Gazolina

Avis sur Mad Max 2 : Le Défi

Avatar Oka Liptus
Critique publiée par le

"Mad Max : The Road Warrior" est un chef d'oeuvre que l'on revoit l'air fasciné.

L'introduction est déjà un petit tour de force, en noir et blanc. La voix est elliptique, d'une neutralité morbide. La musique prend de l'ampleur. Elle orchestre la mort d'une époque. La diplomatie tient avec des bouts de ficelles. La silhouette de Mel Gibson est d'un effroi absolu. Un bijou de noirceur.

Puis la couleur.

Prolongeant le premier épisode, glaçant et sans pitié, le film porte sa caméra sur le personnage principal qui est rendu mythologique. Le long-métrage hérite de la tragédie radicale de Max, ici exploitée en toile de fond, sans démonstration directe, comme en écho au précédant opus. C'est son traumatisme, provoqué par la mort lapidaire de sa famille, qu'il porte sur ses épaules, sa jambe cassée, son regard moribond dans un contexte de "re-civilisation".

Les gens refabriquent une pseudo société et essayent de survivre en s'habituant au barbarisme quotidien.

La saga "Mad Max" est devenue l'archétype d'un genre : motorisations bruyantes, bitume en lignes jaunes, plaines désertiques, poursuites, fusil double-canon, silhouette bancale, héros proche du mutisme, etc. Cette mythologie contient une cohérence interne qui est parfaitement rodée, travaillée, avec ses thèmes dramatiques et ses enjeux exposés impeccablement et sans fioriture, comme dans une arborescence.

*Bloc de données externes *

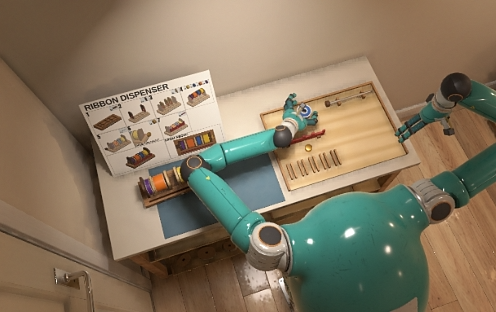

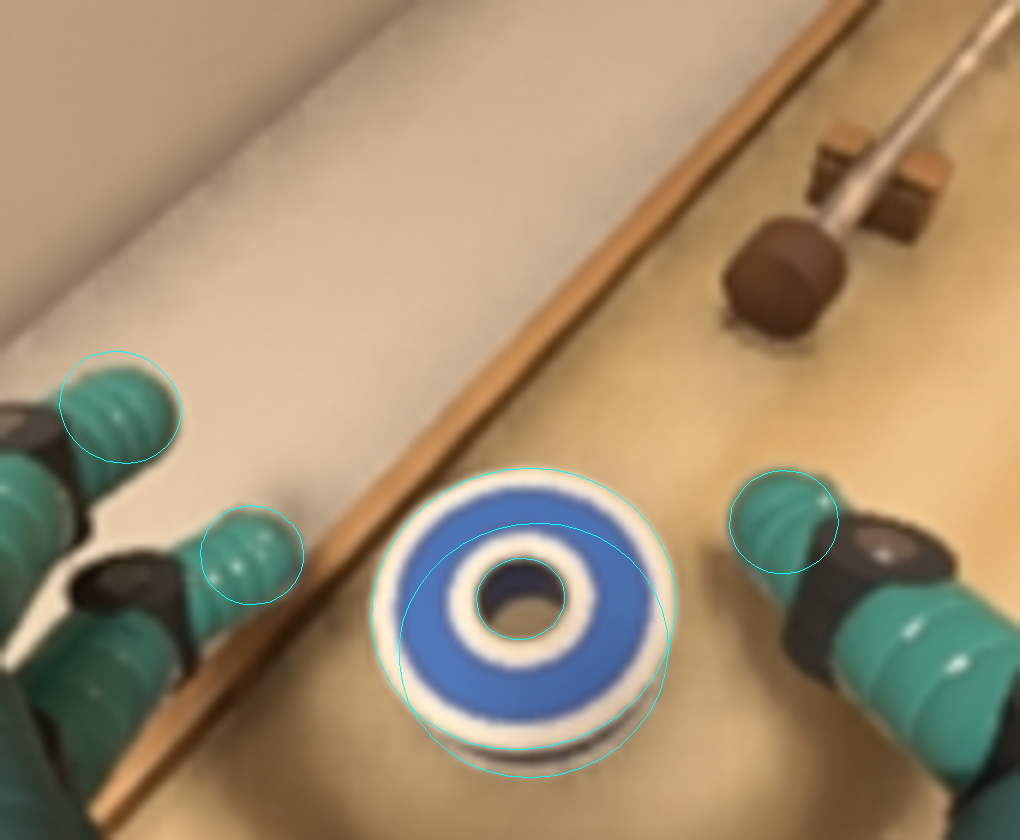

La civilisation, les pulsions humaines, l'exploitation sauvage des ressources, la survie, les intérêts individuels et communs... La mythologie "Mad Max" utilise ces thèmes dans un esprit de synthèse et d'articulation.

Sur la forme, le montage profite d'une habilité technique remarquable, qui intègre des séquences pyrotechniques ébouriffantes, parfois courtes et survoltées, mais aussi des parties plus longues, dont le sens aiguisé de l'accumulation et de l'enchevêtrement impose le respect.

Il se met en place à l’écran un mariage naturel, d'une manière qui peut être inconsciente, entre l'art du montage d'une part et celui de la conduite d'autre part. Il y a dans ces deux exercices des points similaires dans la façon de maitriser et gérer un "flow", une direction.

Cette analogie se manifeste brillamment dans la dernière partie du long-métrage, à travers un déluge sur bitume grisant de près d'une demie-heure, qui relève d'un coup de maitre.

Ne reste alors qu'un dernier traveling arrière, sur le profil de Max, de plus en plus lointain, comme un souvenir.